The majority instead compares the undefined DTA process to an equally undefined habeas right—one that is to be given shape only in the future by district courts on a case-by-case basis. This whole approach is misguided .... All that today’s opinion has done is shift responsibility for those sensitive foreign policy and national security decisions from the elected branches to the Federal Judiciary. [Roberts, CJ , at 2-3.]

Today the Court strikes down as inadequate the most generous set of procedural protections ever afforded aliens detained by this country as enemy combatants. The political branches crafted these procedures amidst an ongoing military conflict, after much careful investigation and thorough debate. The Court rejects them today out of hand, without bothering to say what due process rights the detainees possess, without explaining how the statute fails to vindicate those rights, and before a single petitioner has even attempted to avail himself of the law’s operation. And to what effect? The majority merely replaces a review system designed by the people’s representatives with a set of shapeless procedures to be defined by federal courts at some future date. One cannot help but think, after surveying the modest practical results of the majority’s ambitious opinion, that this decision is not really about the detainees at all, but about control of` federal policy regarding enemy combatants?
--Roberts, C.J., at 1-2

American Citizens Have Right to Habeas Corpus Relief When Detained Abroad

On June 12, 2008, a unanimous Supreme Court ruled in Munaf v. Geren, 554 U.S. ___ (2008) that American citizens detained outside the United States and charged with war offenses against the U.S. have the right to seek and obtain habeas corpus review of their detention.

Although the Court was sharply divided (5-4) in its ruling in Boudiemene that alien enemy combatants had a right to habeas corpus review of their detention, in Munaf the Court was unanimous in holding that American citizens have the right to habeas corpus review no matter where they may be detained.



1 It is important to understand the definition of an “enemy combatant.” This is to be distinguished from a prisoner of war, in the uniform of its country.
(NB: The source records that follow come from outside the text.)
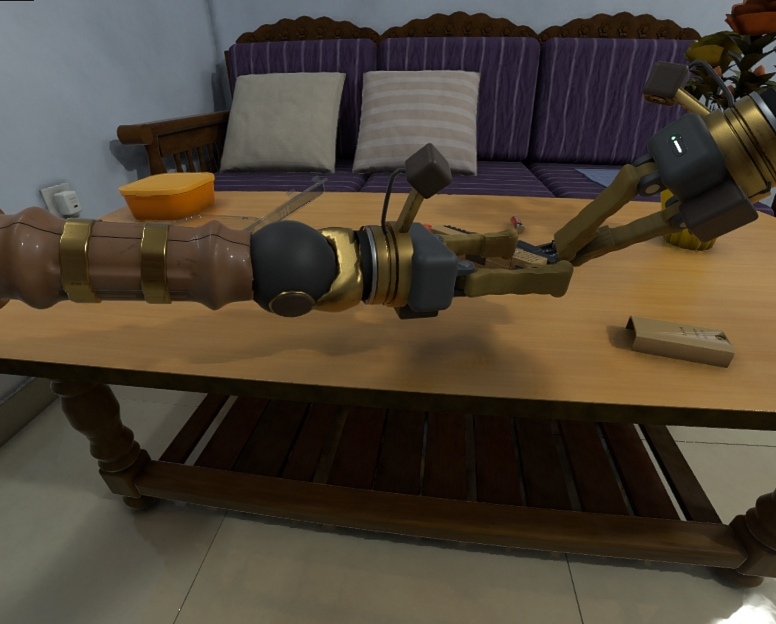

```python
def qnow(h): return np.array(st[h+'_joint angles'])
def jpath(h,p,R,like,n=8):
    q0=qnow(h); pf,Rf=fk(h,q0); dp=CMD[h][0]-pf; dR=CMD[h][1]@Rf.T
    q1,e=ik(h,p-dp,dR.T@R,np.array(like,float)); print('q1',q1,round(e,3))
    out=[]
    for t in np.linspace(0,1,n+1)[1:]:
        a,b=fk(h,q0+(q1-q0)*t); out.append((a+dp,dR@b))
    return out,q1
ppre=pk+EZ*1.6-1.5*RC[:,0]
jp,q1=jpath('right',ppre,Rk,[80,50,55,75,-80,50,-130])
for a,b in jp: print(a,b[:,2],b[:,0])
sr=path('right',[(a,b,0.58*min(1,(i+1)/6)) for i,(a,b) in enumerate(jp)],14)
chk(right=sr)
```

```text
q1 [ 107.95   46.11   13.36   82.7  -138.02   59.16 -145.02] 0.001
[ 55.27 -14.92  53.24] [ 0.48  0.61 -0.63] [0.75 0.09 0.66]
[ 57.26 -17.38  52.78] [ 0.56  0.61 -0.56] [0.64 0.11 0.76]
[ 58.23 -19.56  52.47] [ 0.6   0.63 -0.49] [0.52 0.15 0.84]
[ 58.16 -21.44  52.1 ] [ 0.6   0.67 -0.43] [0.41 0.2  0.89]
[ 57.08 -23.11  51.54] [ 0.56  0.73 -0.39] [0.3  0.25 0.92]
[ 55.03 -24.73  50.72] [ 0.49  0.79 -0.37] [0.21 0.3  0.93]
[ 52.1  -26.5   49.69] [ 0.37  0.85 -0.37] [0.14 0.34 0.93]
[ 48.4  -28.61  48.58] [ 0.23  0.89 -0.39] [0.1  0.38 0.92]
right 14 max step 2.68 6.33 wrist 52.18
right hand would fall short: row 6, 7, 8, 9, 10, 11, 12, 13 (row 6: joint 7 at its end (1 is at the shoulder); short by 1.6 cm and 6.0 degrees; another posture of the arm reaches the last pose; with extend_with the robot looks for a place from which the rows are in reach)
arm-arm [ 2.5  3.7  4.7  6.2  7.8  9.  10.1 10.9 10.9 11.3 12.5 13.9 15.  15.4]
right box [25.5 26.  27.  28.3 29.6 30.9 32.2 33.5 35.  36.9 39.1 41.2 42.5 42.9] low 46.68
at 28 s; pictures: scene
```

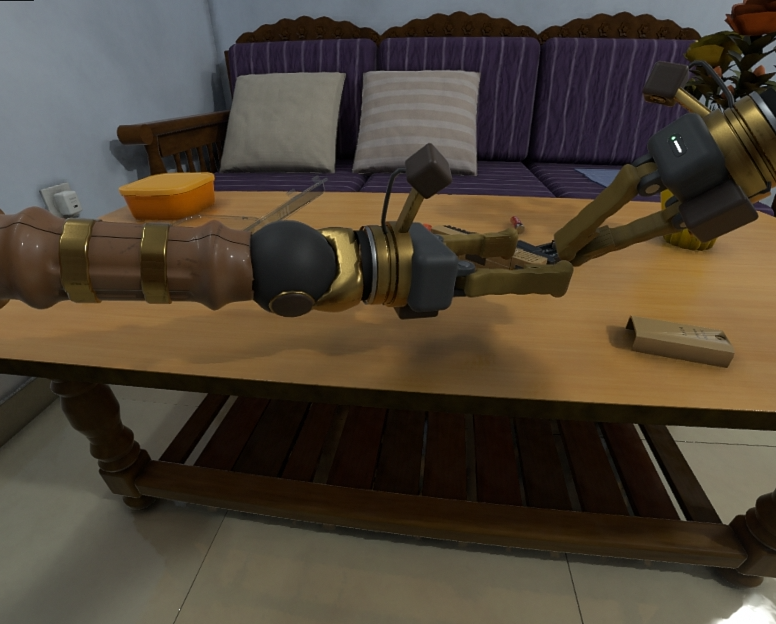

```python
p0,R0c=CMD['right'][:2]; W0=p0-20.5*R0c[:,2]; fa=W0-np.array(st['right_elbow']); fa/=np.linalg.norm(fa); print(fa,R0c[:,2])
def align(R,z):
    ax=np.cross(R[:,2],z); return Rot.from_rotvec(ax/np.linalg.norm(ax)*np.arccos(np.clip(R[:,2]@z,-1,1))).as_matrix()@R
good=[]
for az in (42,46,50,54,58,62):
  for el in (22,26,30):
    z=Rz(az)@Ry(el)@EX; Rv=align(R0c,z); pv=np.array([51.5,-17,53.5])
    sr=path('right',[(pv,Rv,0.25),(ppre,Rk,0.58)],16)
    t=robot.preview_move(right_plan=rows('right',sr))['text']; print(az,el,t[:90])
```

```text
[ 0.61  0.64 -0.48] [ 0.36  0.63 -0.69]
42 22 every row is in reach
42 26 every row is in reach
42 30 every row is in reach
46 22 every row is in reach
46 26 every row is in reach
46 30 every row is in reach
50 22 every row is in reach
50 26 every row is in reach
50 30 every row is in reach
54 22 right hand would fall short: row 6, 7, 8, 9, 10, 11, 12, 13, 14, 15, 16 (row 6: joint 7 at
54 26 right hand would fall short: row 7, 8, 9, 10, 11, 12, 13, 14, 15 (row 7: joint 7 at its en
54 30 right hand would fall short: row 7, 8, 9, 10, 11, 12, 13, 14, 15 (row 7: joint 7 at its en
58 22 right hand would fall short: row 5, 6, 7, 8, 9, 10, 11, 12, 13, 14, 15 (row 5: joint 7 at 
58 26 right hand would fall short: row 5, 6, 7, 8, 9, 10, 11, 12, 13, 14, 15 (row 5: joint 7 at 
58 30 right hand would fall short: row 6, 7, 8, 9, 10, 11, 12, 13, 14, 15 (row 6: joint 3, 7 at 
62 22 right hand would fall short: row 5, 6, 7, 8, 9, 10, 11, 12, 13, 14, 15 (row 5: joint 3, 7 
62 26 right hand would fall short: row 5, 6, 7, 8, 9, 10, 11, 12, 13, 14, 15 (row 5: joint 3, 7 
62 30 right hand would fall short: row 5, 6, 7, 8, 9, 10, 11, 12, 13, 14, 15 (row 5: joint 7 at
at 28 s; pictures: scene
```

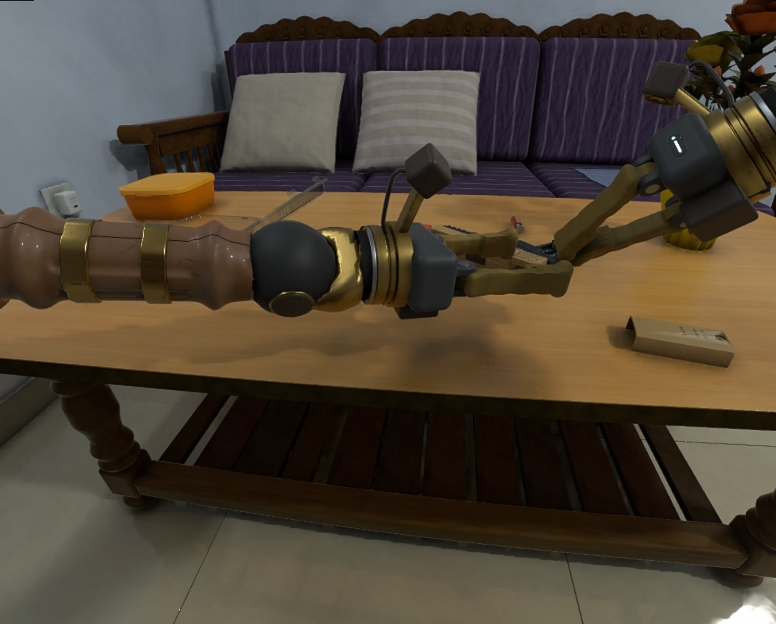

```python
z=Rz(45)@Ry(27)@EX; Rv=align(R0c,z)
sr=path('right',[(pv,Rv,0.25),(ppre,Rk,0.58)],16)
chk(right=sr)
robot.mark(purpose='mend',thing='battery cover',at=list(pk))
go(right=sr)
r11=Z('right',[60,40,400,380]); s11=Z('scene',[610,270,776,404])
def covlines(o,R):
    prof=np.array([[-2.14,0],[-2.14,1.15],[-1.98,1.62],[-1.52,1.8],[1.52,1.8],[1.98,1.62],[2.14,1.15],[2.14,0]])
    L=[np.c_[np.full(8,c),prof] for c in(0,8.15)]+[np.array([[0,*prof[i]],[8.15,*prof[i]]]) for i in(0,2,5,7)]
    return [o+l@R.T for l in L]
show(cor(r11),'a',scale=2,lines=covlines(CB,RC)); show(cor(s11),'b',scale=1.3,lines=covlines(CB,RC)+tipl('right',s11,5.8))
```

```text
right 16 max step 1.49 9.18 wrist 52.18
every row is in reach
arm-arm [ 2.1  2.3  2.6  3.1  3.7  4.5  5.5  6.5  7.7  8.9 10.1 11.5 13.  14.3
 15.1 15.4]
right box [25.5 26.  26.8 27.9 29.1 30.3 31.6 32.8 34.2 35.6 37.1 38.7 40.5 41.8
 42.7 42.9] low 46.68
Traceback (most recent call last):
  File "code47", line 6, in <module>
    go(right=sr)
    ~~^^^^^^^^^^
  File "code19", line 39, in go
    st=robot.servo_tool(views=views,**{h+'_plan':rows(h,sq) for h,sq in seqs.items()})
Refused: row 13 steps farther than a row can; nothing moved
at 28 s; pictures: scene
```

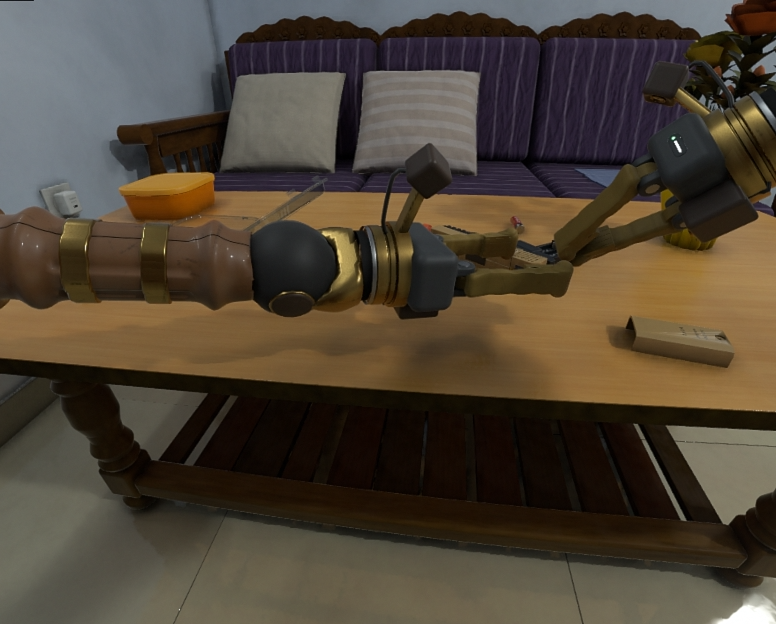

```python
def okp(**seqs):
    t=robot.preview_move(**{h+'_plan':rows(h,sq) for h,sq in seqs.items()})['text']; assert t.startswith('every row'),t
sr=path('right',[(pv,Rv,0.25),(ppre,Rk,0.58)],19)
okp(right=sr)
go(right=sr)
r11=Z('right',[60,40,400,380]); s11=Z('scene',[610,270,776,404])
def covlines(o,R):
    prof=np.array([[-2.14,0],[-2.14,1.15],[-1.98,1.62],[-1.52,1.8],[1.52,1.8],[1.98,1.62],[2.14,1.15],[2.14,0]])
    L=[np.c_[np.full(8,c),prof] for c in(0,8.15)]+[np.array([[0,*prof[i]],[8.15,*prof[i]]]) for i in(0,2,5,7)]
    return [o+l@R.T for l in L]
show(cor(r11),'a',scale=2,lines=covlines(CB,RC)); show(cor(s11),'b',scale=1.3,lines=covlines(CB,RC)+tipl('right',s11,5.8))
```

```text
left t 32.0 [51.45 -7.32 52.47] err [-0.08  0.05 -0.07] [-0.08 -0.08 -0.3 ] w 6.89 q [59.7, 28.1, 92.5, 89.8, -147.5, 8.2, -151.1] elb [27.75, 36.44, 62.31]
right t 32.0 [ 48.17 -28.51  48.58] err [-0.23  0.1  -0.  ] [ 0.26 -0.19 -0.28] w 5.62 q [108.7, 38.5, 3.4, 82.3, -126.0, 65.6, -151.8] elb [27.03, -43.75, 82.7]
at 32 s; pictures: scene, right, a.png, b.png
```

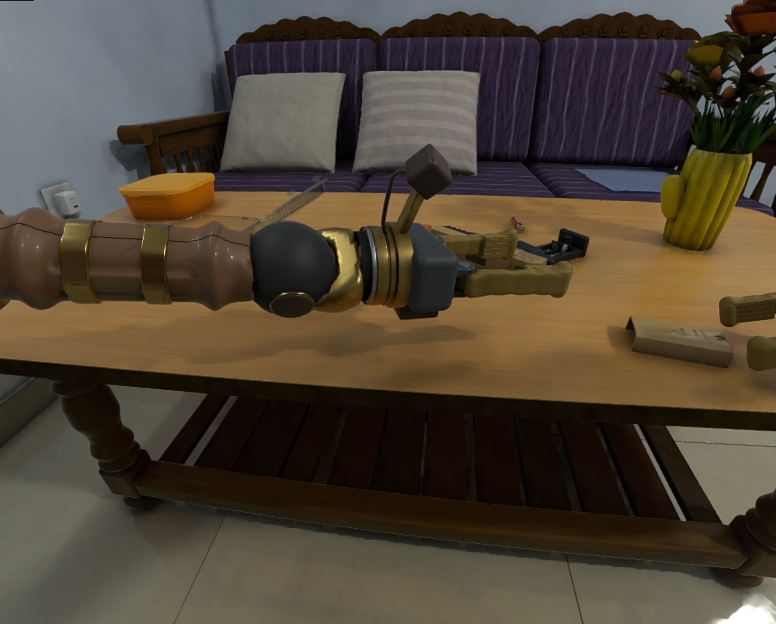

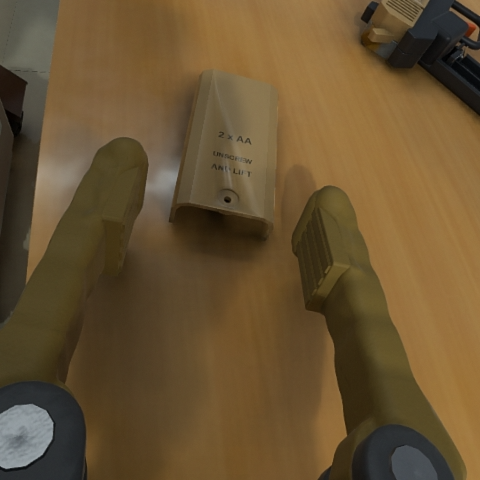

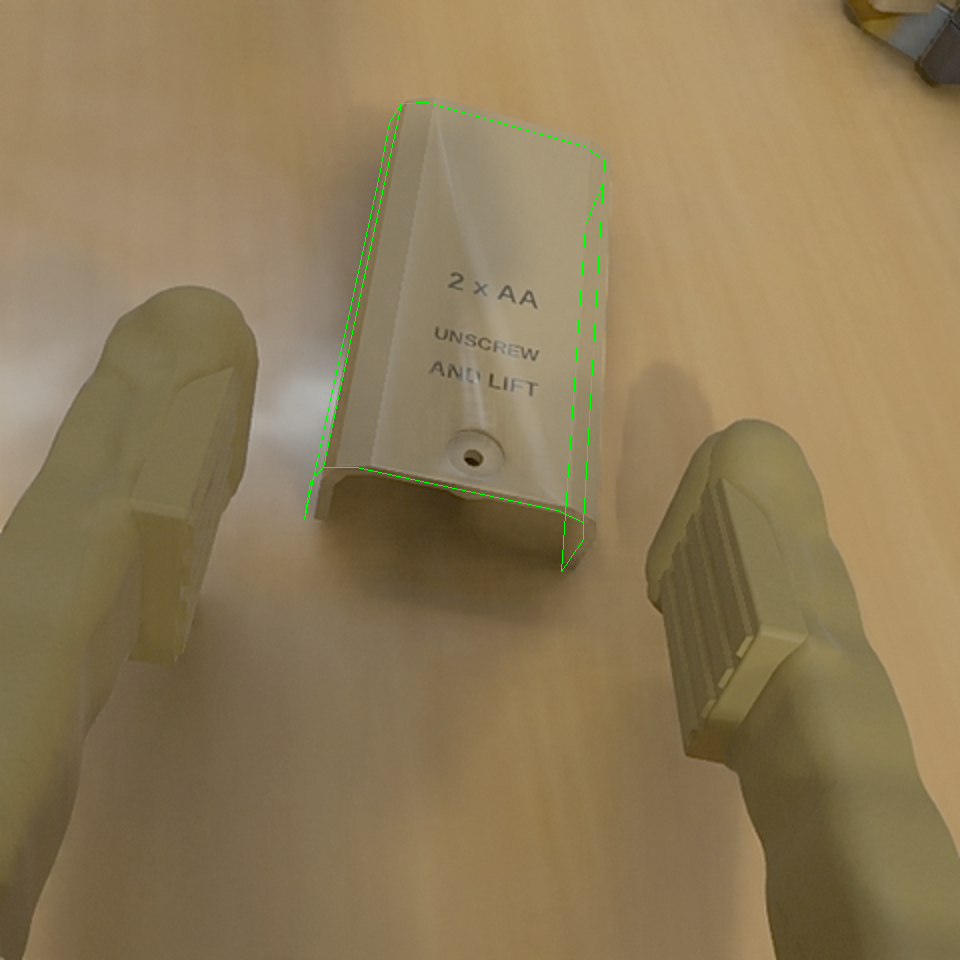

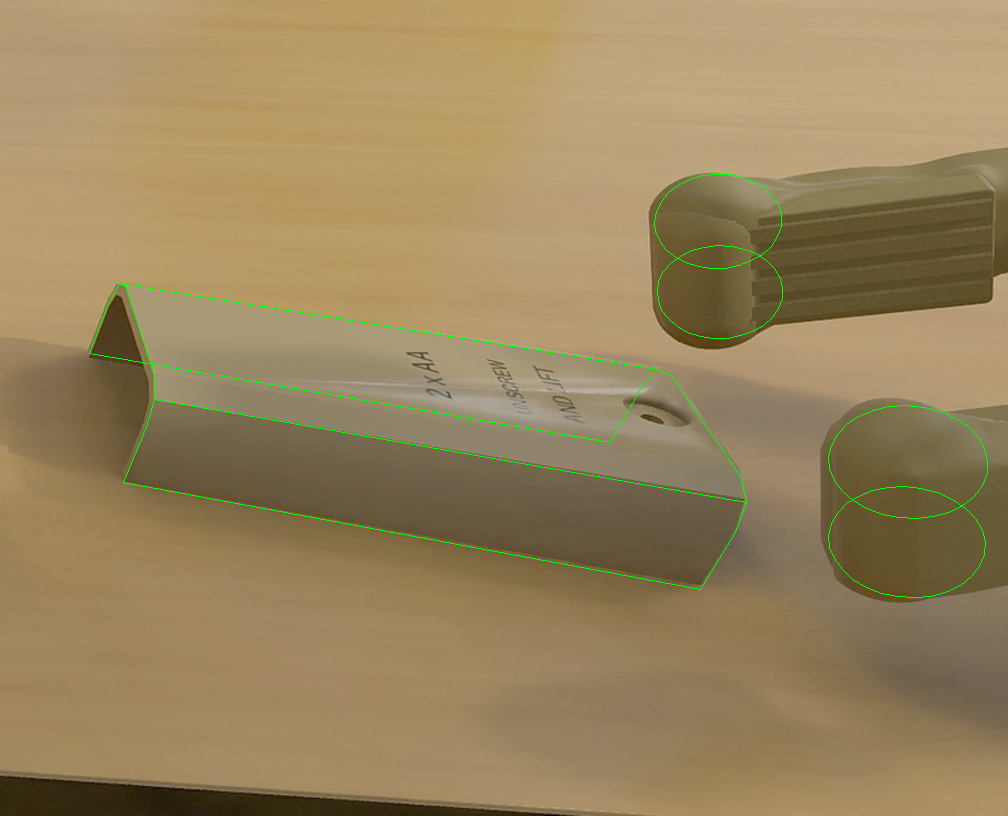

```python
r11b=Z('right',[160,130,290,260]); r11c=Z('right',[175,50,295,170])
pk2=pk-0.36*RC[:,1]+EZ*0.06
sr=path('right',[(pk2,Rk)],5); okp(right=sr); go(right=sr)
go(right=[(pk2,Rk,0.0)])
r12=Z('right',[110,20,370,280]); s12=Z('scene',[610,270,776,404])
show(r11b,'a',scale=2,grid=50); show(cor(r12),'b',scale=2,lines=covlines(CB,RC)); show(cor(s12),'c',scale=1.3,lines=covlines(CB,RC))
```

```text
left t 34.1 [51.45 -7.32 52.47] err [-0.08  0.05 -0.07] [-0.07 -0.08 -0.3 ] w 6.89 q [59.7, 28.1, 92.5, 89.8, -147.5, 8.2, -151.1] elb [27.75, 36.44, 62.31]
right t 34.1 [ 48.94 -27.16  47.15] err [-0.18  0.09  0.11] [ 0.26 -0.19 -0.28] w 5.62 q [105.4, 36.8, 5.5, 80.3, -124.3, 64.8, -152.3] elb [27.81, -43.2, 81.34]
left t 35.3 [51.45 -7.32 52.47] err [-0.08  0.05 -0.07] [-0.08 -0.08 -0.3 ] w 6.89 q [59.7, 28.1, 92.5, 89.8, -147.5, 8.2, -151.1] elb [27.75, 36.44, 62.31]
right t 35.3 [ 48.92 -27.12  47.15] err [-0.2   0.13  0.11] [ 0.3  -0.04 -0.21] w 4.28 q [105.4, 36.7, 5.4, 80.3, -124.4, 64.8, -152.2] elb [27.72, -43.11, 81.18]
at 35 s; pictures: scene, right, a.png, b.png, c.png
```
An enemy combatant is one who is not dressed in the military uniform of its country, but who for all appearances is a civilian, and who nevertheless fights against our troops. In other words, an enemy combatant is like a spy or a terrorist who may by subterfuge and stealth infiltrate our ranks to wreck havoc through covert means.

2 Combatant Status Review Tribunals

3 It should be pointed out that some of the detainees that were released later returned to the battle field to kill American troops.